Newsletter 316 April 2001
On the Move: Leaving Base Camp and Establishing Advanced Base Camp
126 yaks, each loaded with over 40 kilos (88 lbs.) of equipment, food, propane gas cylenders, rope and oxygen bottles are plying the pathways of the Rongbuk and East Rongbulk glaciers this week. Our team is moving up the hill.
The journey from Base Camp to ABC follows a 22 km (13 mile) trail, climbing to 6400 m. (21,000 ft.). ABC is situated along a thin strip of rock covered glacier, perhaps 50 meters wide and 300 meters long. This leaves hardly enough room for the 26 expeditions that hope to climb Everest this year. With a shortage of space in mind, Karsang, one of our Sherpas, ran from BC to ABC on the day he arrived, claiming a choice peice of real estate for our team.
Four days later, the rest of the climbing Sherpas and the first group of 60 yaks begin their two day journey to ABC. Today, a third of the climbing team left BC for interim camp, a camp we place half way along the route. Tomorrow, six more climbers, Russ, Asmus and 60 more yaks will leave. On April 18th, Chris and four North Col trekkers will finally wave goodbye to the relative warmth and comfort of BC.
Advanced Base Camp is really the launching point for the climb. This camp is the highest place that the yaks can climb to. It is probably the highest place in the world accessed by yaks. (Camels climb a bit higher on Mustagh Ata, a mountain in Kashgar).

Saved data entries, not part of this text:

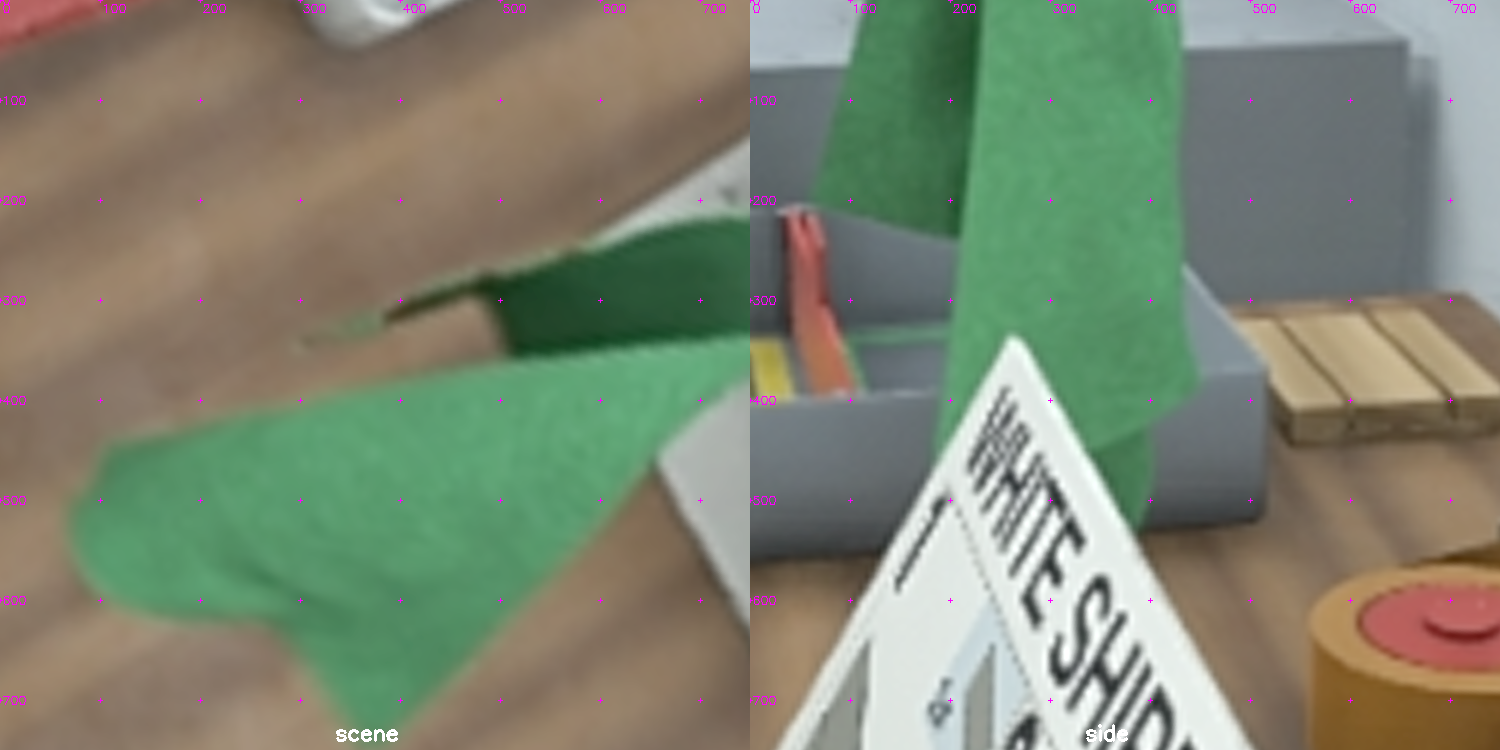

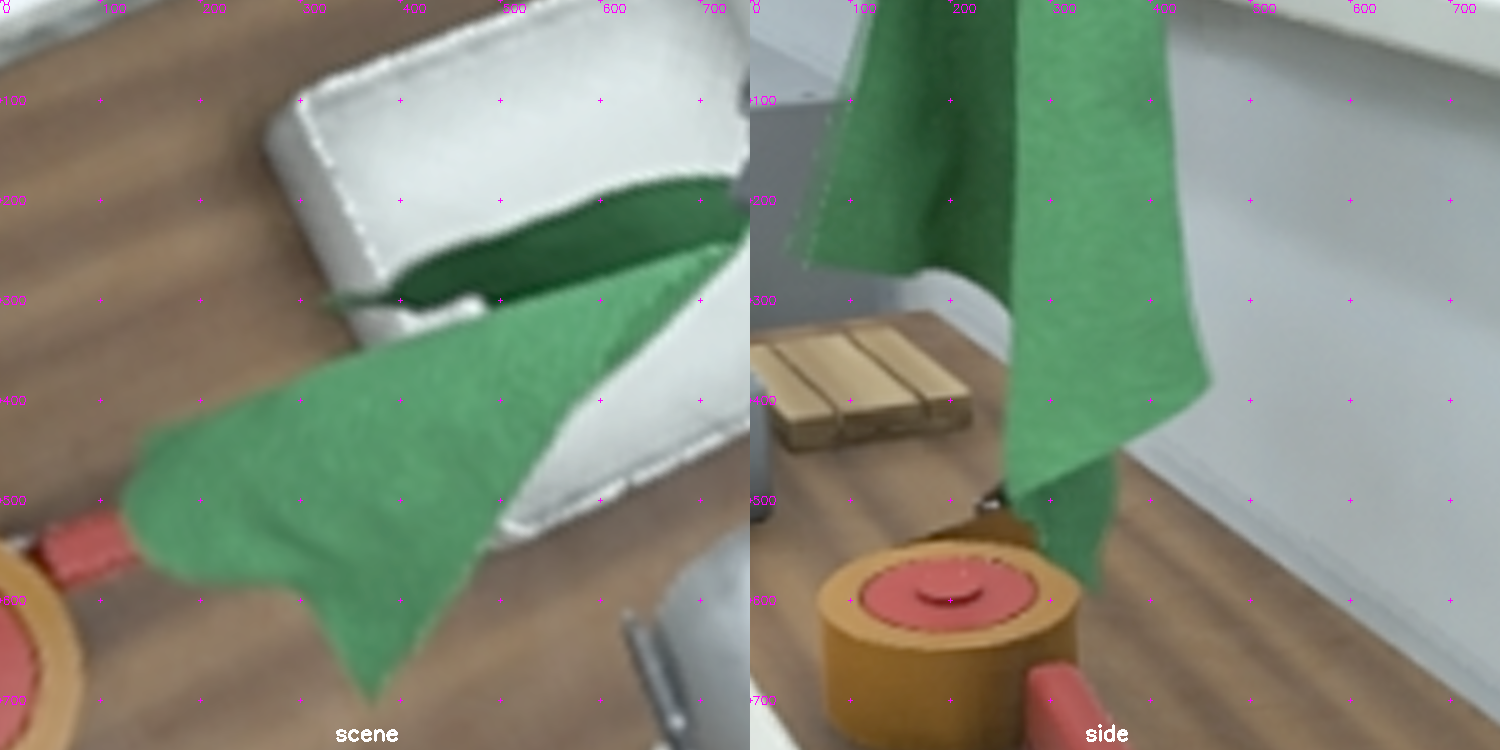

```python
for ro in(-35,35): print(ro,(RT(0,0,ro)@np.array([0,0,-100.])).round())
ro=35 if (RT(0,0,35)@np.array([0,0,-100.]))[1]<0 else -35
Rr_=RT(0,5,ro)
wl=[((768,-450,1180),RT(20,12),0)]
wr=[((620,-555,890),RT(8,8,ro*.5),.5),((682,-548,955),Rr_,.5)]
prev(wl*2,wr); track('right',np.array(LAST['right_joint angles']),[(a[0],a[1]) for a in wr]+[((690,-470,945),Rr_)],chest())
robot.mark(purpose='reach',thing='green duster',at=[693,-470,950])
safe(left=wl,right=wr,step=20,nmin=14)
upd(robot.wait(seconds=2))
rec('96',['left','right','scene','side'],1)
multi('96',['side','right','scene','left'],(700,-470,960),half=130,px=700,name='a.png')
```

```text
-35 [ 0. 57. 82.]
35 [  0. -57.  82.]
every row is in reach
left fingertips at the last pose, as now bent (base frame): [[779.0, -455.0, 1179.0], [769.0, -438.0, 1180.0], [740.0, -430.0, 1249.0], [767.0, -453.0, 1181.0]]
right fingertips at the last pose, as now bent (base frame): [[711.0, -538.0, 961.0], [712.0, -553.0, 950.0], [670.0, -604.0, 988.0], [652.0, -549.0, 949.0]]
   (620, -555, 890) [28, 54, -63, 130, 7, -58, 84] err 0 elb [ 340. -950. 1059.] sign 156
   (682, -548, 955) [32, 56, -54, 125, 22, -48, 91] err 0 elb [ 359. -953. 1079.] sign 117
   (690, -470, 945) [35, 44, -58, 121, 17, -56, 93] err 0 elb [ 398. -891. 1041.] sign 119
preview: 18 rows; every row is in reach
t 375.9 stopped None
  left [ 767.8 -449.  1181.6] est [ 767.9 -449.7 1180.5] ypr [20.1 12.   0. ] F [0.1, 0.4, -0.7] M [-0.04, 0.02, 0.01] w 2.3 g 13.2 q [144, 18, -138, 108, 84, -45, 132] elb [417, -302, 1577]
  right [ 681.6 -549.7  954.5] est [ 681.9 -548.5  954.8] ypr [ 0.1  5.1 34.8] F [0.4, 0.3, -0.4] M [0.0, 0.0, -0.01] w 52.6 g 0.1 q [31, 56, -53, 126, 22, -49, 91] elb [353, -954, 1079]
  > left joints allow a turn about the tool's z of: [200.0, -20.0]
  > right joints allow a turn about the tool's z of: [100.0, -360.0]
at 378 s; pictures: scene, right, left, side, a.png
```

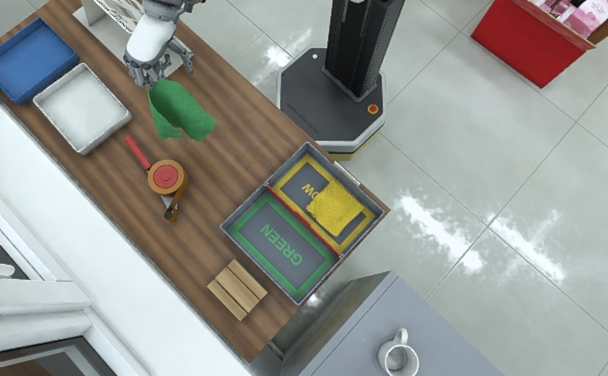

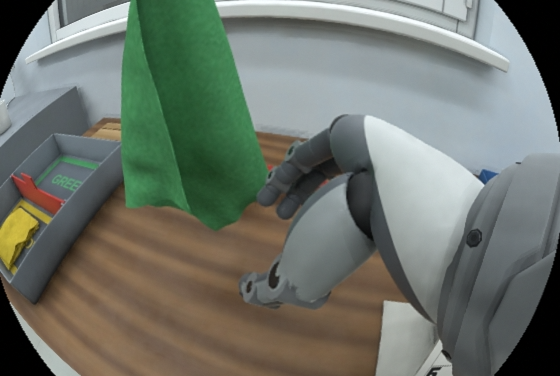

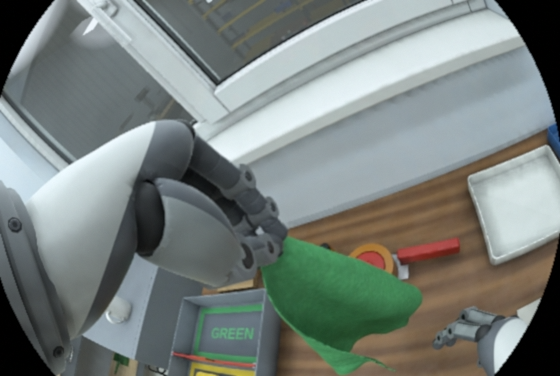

It will be good to move above BC. While it is lower, warmer and more hospitable in most ways, we are here to climb some this hill we've been gazing at for a week now. A lot of us are getting antsy here, despite the excellent peaks we have been climbing and the wonderful moments of relaxation we have earned, (it is hard to beat the simple pleasure of laying in a sun warmed tent, reading a book). Most of us feel as if we are getting too fat, here. The food has been so good, and Russ has stocked up on all sorts of goodies. While we have plenty of potato chips, fresh yak meat and chocolate covered Easter eggs, we are consuming over 0.5 kilos of coffee every day. Do the math: we brought 25 kilos for a 60 day expedition.
By the evening of April 2Oth all of the climbers will be in ABC. I'd imagine that by that time, some of our Sherpas will have struck out for higher camps, establishing at least a simple tent at each of the four high camps, weather permitting, in barely a week. Meanwhile the rest of us will start the long, hard process of stocking each camp with the sleeping bags, oxygen, stoves, cooksets, medical supplies and other gadgets we will need.
At this stage in the expedition, everyone is healthy and happy. Not even a cough can be heard among us. We're cautiously optimistic.
A quick weather report: we arrived to a black mountain, with the thinnest of snow cover in the deepest couliors and barely any snow patches on the faces. Two days ago it snowed, dumping 3 inches at BC, but over a foot high on the mountain. Since then a little more snow has fallen. High winds have blown some of the faces clean, while creating cornices on many of the ridgelines. The high winds would prevent any work from being done high on the hill either yesterday or today. Base camp is clear of snow, windy but warm.